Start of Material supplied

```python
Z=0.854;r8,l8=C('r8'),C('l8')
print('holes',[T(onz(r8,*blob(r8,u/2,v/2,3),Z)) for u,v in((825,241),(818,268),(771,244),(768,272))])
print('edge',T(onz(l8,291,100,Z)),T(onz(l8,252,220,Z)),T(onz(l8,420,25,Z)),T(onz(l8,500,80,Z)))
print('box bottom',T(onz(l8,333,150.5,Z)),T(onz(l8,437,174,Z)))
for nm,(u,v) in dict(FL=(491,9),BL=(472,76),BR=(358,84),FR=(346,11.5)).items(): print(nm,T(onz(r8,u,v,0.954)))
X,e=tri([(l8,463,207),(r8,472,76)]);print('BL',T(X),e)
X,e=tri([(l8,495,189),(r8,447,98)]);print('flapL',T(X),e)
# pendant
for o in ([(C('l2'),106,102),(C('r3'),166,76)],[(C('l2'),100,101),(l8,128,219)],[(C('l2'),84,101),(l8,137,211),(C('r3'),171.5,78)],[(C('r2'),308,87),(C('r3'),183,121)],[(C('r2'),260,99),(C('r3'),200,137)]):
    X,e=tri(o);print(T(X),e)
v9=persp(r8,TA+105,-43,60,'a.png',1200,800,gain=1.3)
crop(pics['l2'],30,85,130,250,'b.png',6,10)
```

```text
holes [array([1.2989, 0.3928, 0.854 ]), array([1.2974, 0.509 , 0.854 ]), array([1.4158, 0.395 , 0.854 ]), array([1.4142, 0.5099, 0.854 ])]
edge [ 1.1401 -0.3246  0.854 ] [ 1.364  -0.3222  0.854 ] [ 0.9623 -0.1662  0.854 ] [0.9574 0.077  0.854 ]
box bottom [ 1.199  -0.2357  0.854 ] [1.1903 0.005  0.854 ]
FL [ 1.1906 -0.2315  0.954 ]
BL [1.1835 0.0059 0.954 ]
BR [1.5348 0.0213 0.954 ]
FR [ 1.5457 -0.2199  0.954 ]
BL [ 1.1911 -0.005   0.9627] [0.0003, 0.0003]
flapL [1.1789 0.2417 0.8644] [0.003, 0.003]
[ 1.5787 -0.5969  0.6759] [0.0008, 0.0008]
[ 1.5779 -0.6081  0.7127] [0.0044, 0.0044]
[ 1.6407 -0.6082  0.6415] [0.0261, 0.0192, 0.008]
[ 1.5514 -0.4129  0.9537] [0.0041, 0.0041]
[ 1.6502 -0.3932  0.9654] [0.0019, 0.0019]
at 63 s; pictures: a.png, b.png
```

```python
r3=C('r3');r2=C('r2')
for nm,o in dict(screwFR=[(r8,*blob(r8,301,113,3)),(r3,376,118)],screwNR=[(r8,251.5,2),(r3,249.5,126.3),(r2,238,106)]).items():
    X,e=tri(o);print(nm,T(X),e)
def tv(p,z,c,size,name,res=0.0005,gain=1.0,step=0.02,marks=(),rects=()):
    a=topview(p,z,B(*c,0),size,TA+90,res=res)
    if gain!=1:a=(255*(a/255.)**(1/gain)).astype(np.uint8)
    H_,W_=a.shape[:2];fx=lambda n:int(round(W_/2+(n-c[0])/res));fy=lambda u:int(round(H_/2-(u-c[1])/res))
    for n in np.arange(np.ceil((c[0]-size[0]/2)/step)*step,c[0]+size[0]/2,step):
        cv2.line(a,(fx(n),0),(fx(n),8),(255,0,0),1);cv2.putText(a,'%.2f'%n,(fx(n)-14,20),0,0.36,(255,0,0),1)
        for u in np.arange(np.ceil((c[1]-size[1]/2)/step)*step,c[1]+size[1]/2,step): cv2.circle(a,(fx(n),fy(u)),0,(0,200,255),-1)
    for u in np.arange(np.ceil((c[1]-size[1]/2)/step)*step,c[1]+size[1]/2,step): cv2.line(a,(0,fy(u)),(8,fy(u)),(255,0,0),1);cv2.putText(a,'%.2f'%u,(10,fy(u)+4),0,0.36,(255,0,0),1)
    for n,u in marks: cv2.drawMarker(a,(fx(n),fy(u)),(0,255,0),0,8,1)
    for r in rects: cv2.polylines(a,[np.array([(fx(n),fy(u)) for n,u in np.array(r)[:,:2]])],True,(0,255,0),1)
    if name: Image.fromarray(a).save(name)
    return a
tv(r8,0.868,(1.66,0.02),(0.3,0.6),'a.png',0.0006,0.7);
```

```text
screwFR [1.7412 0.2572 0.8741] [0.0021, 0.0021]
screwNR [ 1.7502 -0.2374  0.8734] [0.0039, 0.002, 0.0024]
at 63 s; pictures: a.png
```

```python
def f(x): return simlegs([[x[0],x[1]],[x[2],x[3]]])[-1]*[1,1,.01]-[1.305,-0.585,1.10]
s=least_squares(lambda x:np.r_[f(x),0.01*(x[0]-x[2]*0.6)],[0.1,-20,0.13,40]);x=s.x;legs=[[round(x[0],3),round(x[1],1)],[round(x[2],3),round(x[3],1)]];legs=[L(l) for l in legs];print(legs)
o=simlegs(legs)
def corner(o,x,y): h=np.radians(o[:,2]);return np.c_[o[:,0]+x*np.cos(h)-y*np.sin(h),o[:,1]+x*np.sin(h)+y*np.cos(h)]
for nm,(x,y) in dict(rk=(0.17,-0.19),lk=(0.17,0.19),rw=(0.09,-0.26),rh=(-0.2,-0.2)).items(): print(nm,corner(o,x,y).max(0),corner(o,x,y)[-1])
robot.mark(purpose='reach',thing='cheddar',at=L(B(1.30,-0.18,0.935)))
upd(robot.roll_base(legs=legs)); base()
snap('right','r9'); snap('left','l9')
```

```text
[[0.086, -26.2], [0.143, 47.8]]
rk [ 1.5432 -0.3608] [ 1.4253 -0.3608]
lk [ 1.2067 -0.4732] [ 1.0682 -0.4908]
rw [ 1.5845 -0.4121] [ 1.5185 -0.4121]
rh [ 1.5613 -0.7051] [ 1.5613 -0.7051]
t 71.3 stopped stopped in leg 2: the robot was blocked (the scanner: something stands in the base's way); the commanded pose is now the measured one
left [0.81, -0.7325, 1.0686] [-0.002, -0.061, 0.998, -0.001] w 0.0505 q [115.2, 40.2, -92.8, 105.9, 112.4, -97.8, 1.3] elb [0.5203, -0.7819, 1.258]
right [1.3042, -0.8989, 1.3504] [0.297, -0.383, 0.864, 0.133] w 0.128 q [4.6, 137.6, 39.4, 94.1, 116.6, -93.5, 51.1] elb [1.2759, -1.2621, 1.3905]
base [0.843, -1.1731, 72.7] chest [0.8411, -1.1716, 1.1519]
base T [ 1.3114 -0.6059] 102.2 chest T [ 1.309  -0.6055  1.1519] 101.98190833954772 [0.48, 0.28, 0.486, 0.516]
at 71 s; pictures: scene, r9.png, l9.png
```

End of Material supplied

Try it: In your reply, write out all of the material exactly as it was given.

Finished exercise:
```python
Z=0.854;r8,l8=C('r8'),C('l8')
print('holes',[T(onz(r8,*blob(r8,u/2,v/2,3),Z)) for u,v in((825,241),(818,268),(771,244),(768,272))])
print('edge',T(onz(l8,291,100,Z)),T(onz(l8,252,220,Z)),T(onz(l8,420,25,Z)),T(onz(l8,500,80,Z)))
print('box bottom',T(onz(l8,333,150.5,Z)),T(onz(l8,437,174,Z)))
for nm,(u,v) in dict(FL=(491,9),BL=(472,76),BR=(358,84),FR=(346,11.5)).items(): print(nm,T(onz(r8,u,v,0.954)))
X,e=tri([(l8,463,207),(r8,472,76)]);print('BL',T(X),e)
X,e=tri([(l8,495,189),(r8,447,98)]);print('flapL',T(X),e)
# pendant
for o in ([(C('l2'),106,102),(C('r3'),166,76)],[(C('l2'),100,101),(l8,128,219)],[(C('l2'),84,101),(l8,137,211),(C('r3'),171.5,78)],[(C('r2'),308,87),(C('r3'),183,121)],[(C('r2'),260,99),(C('r3'),200,137)]):
    X,e=tri(o);print(T(X),e)
v9=persp(r8,TA+105,-43,60,'a.png',1200,800,gain=1.3)
crop(pics['l2'],30,85,130,250,'b.png',6,10)
```

```text
holes [array([1.2989, 0.3928, 0.854 ]), array([1.2974, 0.509 , 0.854 ]), array([1.4158, 0.395 , 0.854 ]), array([1.4142, 0.5099, 0.854 ])]
edge [ 1.1401 -0.3246  0.854 ] [ 1.364  -0.3222  0.854 ] [ 0.9623 -0.1662  0.854 ] [0.9574 0.077  0.854 ]
box bottom [ 1.199  -0.2357  0.854 ] [1.1903 0.005  0.854 ]
FL [ 1.1906 -0.2315  0.954 ]
BL [1.1835 0.0059 0.954 ]
BR [1.5348 0.0213 0.954 ]
FR [ 1.5457 -0.2199  0.954 ]
BL [ 1.1911 -0.005   0.9627] [0.0003, 0.0003]
flapL [1.1789 0.2417 0.8644] [0.003, 0.003]
[ 1.5787 -0.5969  0.6759] [0.0008, 0.0008]
[ 1.5779 -0.6081  0.7127] [0.0044, 0.0044]
[ 1.6407 -0.6082  0.6415] [0.0261, 0.0192, 0.008]
[ 1.5514 -0.4129  0.9537] [0.0041, 0.0041]
[ 1.6502 -0.3932  0.9654] [0.0019, 0.0019]
at 63 s; pictures: a.png, b.png
```

```python
r3=C('r3');r2=C('r2')
for nm,o in dict(screwFR=[(r8,*blob(r8,301,113,3)),(r3,376,118)],screwNR=[(r8,251.5,2),(r3,249.5,126.3),(r2,238,106)]).items():
    X,e=tri(o);print(nm,T(X),e)
def tv(p,z,c,size,name,res=0.0005,gain=1.0,step=0.02,marks=(),rects=()):
    a=topview(p,z,B(*c,0),size,TA+90,res=res)
    if gain!=1:a=(255*(a/255.)**(1/gain)).astype(np.uint8)
    H_,W_=a.shape[:2];fx=lambda n:int(round(W_/2+(n-c[0])/res));fy=lambda u:int(round(H_/2-(u-c[1])/res))
    for n in np.arange(np.ceil((c[0]-size[0]/2)/step)*step,c[0]+size[0]/2,step):
        cv2.line(a,(fx(n),0),(fx(n),8),(255,0,0),1);cv2.putText(a,'%.2f'%n,(fx(n)-14,20),0,0.36,(255,0,0),1)
        for u in np.arange(np.ceil((c[1]-size[1]/2)/step)*step,c[1]+size[1]/2,step): cv2.circle(a,(fx(n),fy(u)),0,(0,200,255),-1)
    for u in np.arange(np.ceil((c[1]-size[1]/2)/step)*step,c[1]+size[1]/2,step): cv2.line(a,(0,fy(u)),(8,fy(u)),(255,0,0),1);cv2.putText(a,'%.2f'%u,(10,fy(u)+4),0,0.36,(255,0,0),1)
    for n,u in marks: cv2.drawMarker(a,(fx(n),fy(u)),(0,255,0),0,8,1)
    for r in rects: cv2.polylines(a,[np.array([(fx(n),fy(u)) for n,u in np.array(r)[:,:2]])],True,(0,255,0),1)
    if name: Image.fromarray(a).save(name)
    return a
tv(r8,0.868,(1.66,0.02),(0.3,0.6),'a.png',0.0006,0.7);
```

```text
screwFR [1.7412 0.2572 0.8741] [0.0021, 0.0021]
screwNR [ 1.7502 -0.2374  0.8734] [0.0039, 0.002, 0.0024]
at 63 s; pictures: a.png
```

```python
def f(x): return simlegs([[x[0],x[1]],[x[2],x[3]]])[-1]*[1,1,.01]-[1.305,-0.585,1.10]
s=least_squares(lambda x:np.r_[f(x),0.01*(x[0]-x[2]*0.6)],[0.1,-20,0.13,40]);x=s.x;legs=[[round(x[0],3),round(x[1],1)],[round(x[2],3),round(x[3],1)]];legs=[L(l) for l in legs];print(legs)
o=simlegs(legs)
def corner(o,x,y): h=np.radians(o[:,2]);return np.c_[o[:,0]+x*np.cos(h)-y*np.sin(h),o[:,1]+x*np.sin(h)+y*np.cos(h)]
for nm,(x,y) in dict(rk=(0.17,-0.19),lk=(0.17,0.19),rw=(0.09,-0.26),rh=(-0.2,-0.2)).items(): print(nm,corner(o,x,y).max(0),corner(o,x,y)[-1])
robot.mark(purpose='reach',thing='cheddar',at=L(B(1.30,-0.18,0.935)))
upd(robot.roll_base(legs=legs)); base()
snap('right','r9'); snap('left','l9')
```

```text
[[0.086, -26.2], [0.143, 47.8]]
rk [ 1.5432 -0.3608] [ 1.4253 -0.3608]
lk [ 1.2067 -0.4732] [ 1.0682 -0.4908]
rw [ 1.5845 -0.4121] [ 1.5185 -0.4121]
rh [ 1.5613 -0.7051] [ 1.5613 -0.7051]
t 71.3 stopped stopped in leg 2: the robot was blocked (the scanner: something stands in the base's way); the commanded pose is now the measured one
left [0.81, -0.7325, 1.0686] [-0.002, -0.061, 0.998, -0.001] w 0.0505 q [115.2, 40.2, -92.8, 105.9, 112.4, -97.8, 1.3] elb [0.5203, -0.7819, 1.258]
right [1.3042, -0.8989, 1.3504] [0.297, -0.383, 0.864, 0.133] w 0.128 q [4.6, 137.6, 39.4, 94.1, 116.6, -93.5, 51.1] elb [1.2759, -1.2621, 1.3905]
base [0.843, -1.1731, 72.7] chest [0.8411, -1.1716, 1.1519]
base T [ 1.3114 -0.6059] 102.2 chest T [ 1.309  -0.6055  1.1519] 101.98190833954772 [0.48, 0.28, 0.486, 0.516]
at 71 s; pictures: scene, r9.png, l9.png
```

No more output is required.